June 20, 2014 | Quote

Obama’s Iraq Announcement Wasn’t Exactly Earth-Shattering

As Daveed Gartenstein-Ross, a senior fellow at the Washington-based Foundation for Defense of Democracies explained to Business Insider, there are few militaries around the world that have received as much training and support from the U.S. as Iraq's. And although Obama said the U.S. would be involved in embassy security and intelligence, surveillance, and reconnaissance activities, these were activities that U.S. personnel were carrying out in Iraq prior to the most recent presidential announcement. The U.S.'s involvement in the crisis isn't deepening by much.


“This is pragmatic and rooted in the principle that local and regional forces should be in the lead and that the U.S. should be in more of a supportive role,” Gartenstein-Ross says of Obama's announcement today.


He added that this approach was similar to the Obama administration's response to the jihadist takeover of northern Mali, or to the George W. Bush administration's handling of the Islamic Courts Union's control of Somalia. In both instances, the U.S. played a non-combat supporting role while other regional actors defined both the parameters and the outcome of the crises. A French intervention beat back Islamist militants who had taken Mali's northern half in 2013, while the U.S. provided assistance and political cover for the Ethiopian invasion that unseated the Courts Union in 2006….

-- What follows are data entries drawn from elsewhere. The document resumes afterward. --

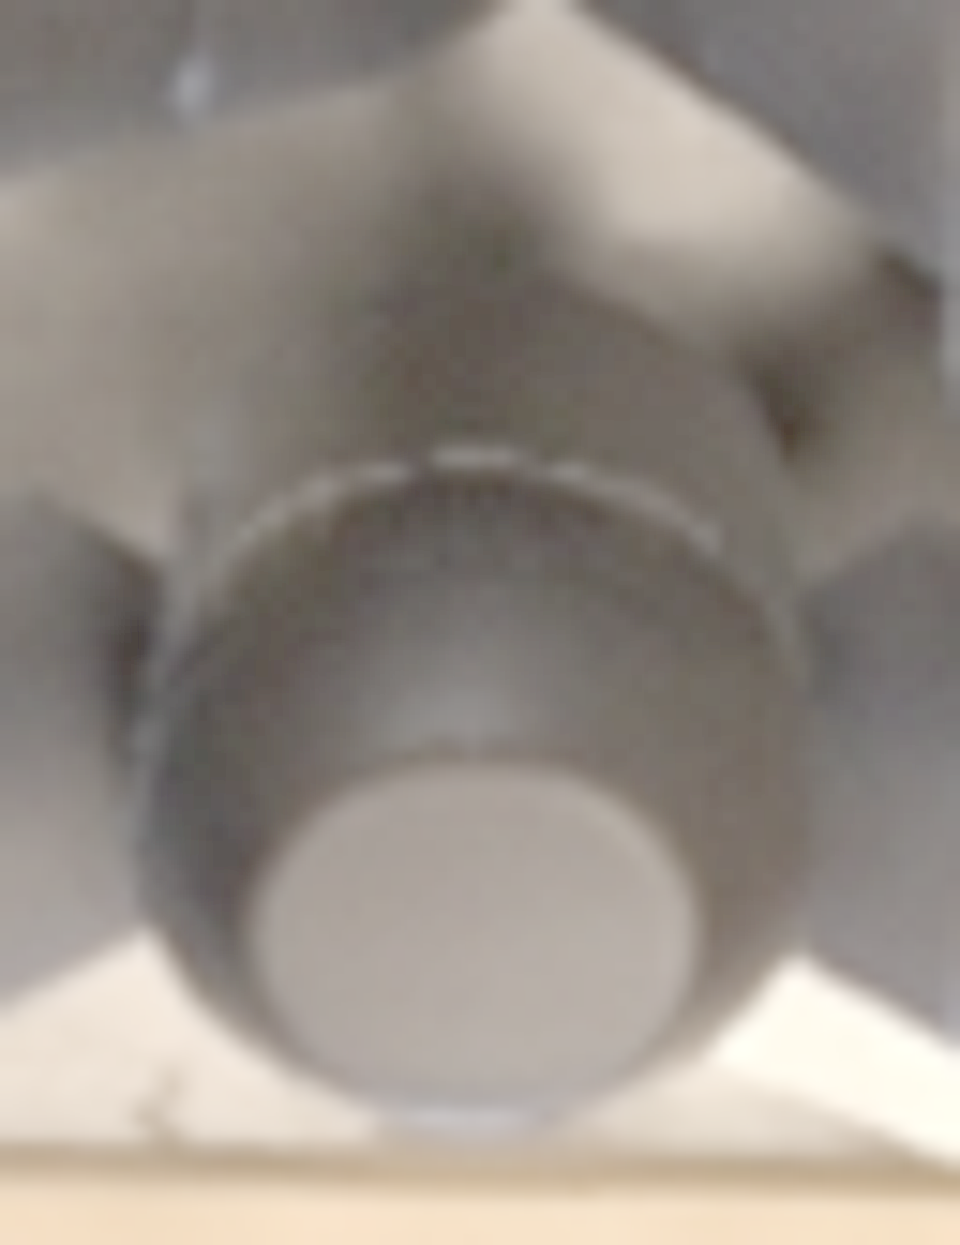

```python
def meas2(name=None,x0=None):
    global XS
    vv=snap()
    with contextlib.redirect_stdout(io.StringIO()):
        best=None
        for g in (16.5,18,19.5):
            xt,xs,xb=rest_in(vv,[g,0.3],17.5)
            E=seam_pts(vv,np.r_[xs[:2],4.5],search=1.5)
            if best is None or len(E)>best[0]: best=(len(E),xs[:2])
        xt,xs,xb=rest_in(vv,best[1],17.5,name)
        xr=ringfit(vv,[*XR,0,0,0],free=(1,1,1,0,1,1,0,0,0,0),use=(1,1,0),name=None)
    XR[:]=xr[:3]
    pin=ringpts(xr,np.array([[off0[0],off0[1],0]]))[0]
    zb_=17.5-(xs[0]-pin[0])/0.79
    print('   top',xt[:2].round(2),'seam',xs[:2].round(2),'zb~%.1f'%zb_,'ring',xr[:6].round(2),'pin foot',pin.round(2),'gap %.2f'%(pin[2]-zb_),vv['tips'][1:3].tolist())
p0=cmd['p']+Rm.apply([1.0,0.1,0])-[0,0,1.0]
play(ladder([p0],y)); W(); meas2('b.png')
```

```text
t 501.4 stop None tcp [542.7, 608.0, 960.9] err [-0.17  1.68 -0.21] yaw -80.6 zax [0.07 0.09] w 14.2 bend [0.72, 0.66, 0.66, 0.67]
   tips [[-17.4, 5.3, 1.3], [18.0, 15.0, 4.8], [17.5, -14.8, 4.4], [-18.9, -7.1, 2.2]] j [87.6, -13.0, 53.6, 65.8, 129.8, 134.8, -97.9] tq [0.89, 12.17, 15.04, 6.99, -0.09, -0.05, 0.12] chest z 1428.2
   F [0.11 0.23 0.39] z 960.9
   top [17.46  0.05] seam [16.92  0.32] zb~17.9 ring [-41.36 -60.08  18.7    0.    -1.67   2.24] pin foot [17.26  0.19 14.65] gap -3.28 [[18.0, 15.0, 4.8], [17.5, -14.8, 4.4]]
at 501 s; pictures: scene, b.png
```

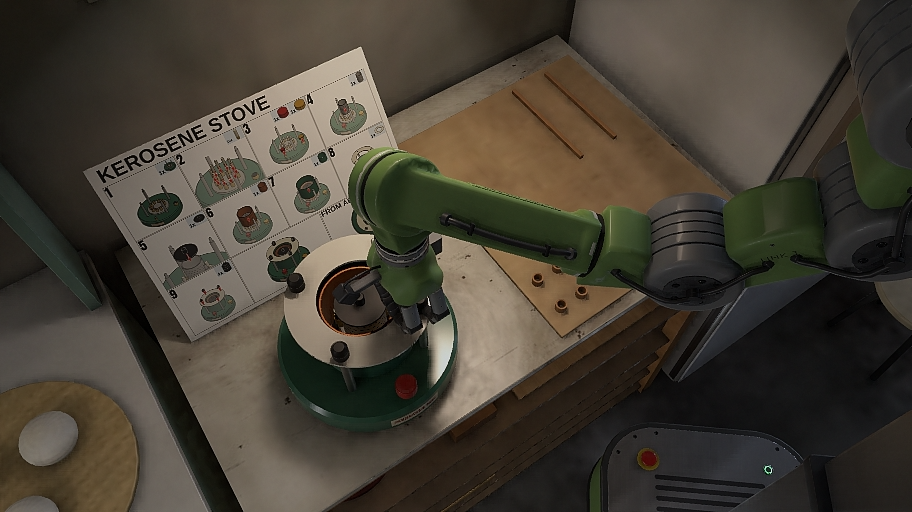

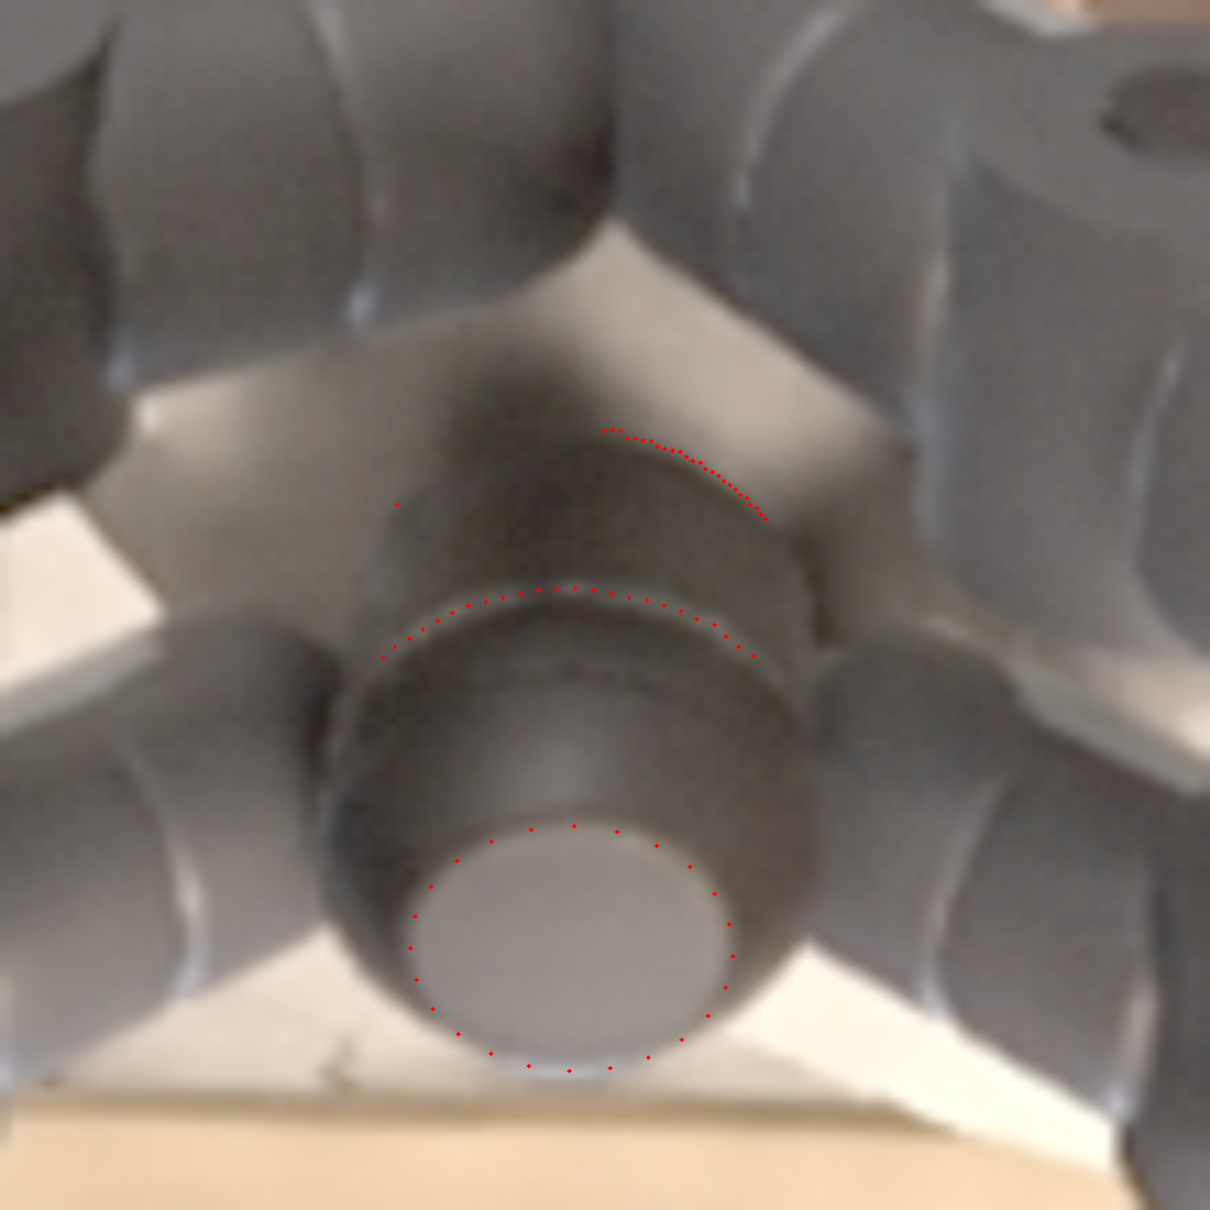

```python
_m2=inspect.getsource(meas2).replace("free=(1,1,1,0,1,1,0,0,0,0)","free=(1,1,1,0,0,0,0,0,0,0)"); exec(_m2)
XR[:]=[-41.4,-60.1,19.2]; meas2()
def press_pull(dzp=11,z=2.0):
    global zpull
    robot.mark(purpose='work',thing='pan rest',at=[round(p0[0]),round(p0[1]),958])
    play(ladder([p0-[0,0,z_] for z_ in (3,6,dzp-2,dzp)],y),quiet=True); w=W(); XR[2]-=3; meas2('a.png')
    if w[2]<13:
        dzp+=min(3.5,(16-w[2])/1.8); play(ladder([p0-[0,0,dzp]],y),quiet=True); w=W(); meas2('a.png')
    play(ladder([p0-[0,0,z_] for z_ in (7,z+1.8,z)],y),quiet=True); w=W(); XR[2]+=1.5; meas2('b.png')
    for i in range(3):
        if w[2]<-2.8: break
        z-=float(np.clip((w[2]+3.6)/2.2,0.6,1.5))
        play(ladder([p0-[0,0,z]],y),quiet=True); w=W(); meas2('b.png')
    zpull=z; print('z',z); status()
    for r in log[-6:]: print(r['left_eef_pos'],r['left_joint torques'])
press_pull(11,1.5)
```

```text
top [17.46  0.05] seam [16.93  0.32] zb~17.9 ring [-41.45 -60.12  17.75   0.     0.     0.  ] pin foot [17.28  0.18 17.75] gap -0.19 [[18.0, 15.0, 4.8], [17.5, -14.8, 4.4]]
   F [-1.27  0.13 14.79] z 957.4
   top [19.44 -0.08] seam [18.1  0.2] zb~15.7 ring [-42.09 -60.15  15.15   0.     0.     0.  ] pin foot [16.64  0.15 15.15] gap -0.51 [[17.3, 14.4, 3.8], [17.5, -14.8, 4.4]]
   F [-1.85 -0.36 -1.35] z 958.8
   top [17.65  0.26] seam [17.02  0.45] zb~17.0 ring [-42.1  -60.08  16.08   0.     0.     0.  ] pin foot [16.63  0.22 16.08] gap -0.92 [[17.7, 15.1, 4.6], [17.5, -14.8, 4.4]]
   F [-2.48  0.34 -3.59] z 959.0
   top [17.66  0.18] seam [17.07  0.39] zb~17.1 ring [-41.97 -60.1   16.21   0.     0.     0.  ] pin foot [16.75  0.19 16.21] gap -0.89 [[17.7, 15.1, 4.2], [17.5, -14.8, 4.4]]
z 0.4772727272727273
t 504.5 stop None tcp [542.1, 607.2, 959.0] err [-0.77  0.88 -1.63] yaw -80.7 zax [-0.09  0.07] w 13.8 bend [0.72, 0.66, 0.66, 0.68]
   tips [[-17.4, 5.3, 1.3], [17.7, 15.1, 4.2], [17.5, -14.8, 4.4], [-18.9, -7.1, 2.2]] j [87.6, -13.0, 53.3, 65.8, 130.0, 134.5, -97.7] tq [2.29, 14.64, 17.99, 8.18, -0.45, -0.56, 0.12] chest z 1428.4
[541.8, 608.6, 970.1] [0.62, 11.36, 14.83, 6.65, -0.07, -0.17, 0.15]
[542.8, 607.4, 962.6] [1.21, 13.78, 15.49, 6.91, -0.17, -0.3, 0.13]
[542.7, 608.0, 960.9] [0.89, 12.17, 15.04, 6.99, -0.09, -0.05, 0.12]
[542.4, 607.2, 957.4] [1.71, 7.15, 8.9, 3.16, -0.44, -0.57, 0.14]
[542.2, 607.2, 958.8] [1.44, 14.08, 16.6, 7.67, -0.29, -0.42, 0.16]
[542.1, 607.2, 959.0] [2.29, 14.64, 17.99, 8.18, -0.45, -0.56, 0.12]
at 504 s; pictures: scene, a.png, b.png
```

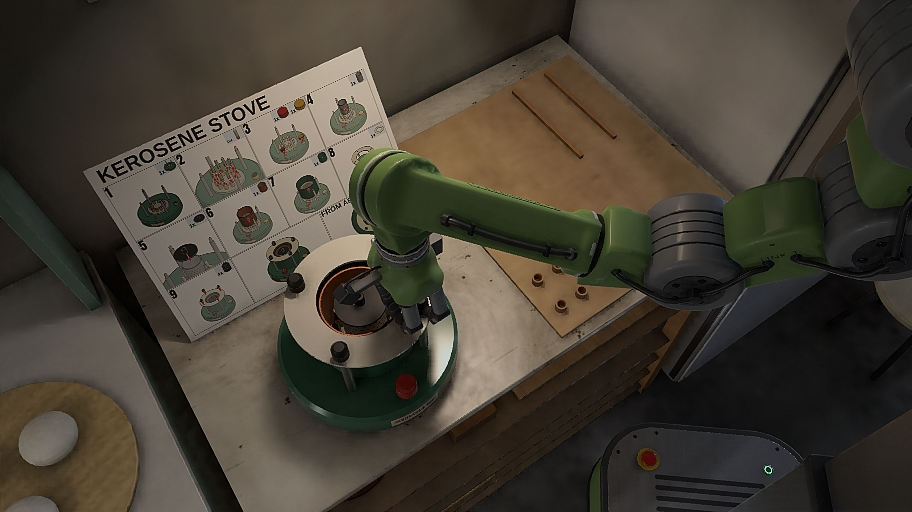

Granted, those 300 advisors could expand intelligence collection in a way that makes future airstrikes more likely. “When Obama talks about [intelligence, surveillance and reconnaissance] there's a decent chance that we'll end up flying surveillance drones over parts of Iraq to bolster our capabilities,” says Gartenstein-Ross, adding that that information could lay the groundwork for more kinetic U.S. action. But that doesn't amount to a change in U.S. strategy — even if it hints at future options in the region.